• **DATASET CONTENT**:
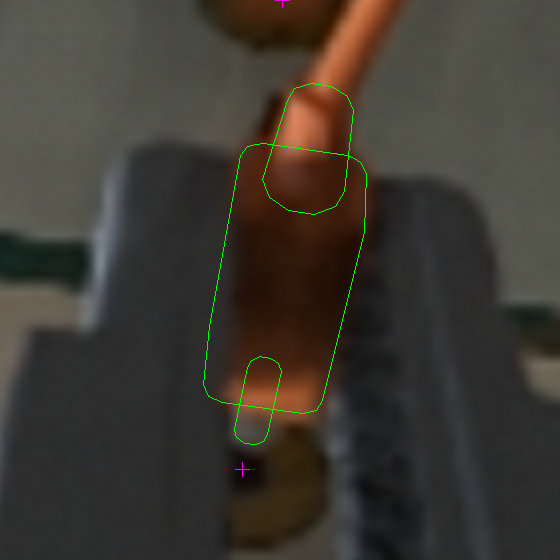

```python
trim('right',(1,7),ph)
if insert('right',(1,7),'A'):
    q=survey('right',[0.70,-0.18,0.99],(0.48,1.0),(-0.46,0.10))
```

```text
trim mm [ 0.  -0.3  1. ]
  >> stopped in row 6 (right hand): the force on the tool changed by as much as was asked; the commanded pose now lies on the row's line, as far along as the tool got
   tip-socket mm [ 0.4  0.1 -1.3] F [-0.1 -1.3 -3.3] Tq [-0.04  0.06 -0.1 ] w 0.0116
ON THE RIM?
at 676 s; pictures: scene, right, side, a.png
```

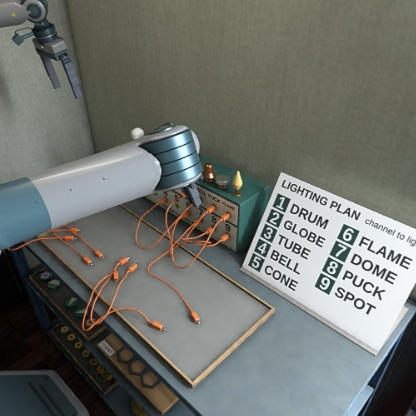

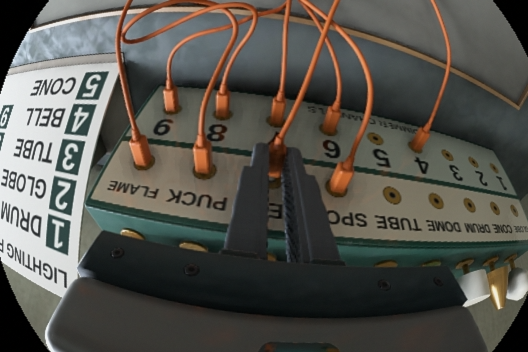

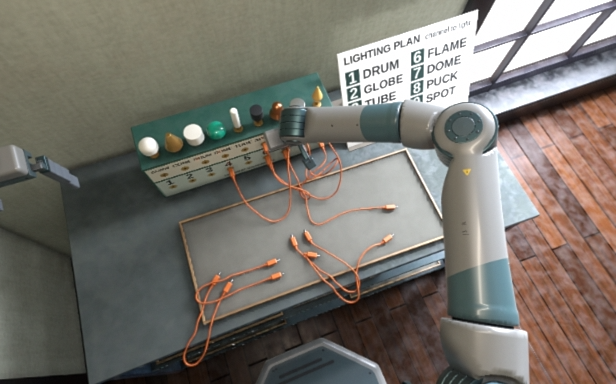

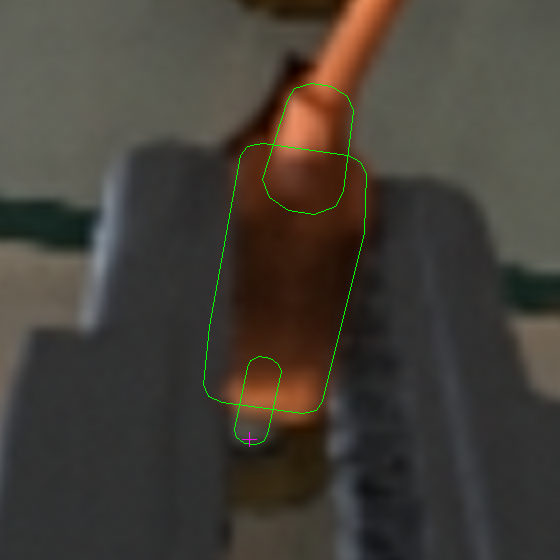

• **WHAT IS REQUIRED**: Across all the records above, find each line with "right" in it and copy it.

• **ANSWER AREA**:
trim('right',(1,7),ph)
if insert('right',(1,7),'A'):
    q=survey('right',[0.70,-0.18,0.99],(0.48,1.0),(-0.46,0.10))
  >> stopped in row 6 (right hand): the force on the tool changed by as much as was asked; the commanded pose now lies on the row's line, as far along as the tool got
at 676 s; pictures: scene, right, side, a.png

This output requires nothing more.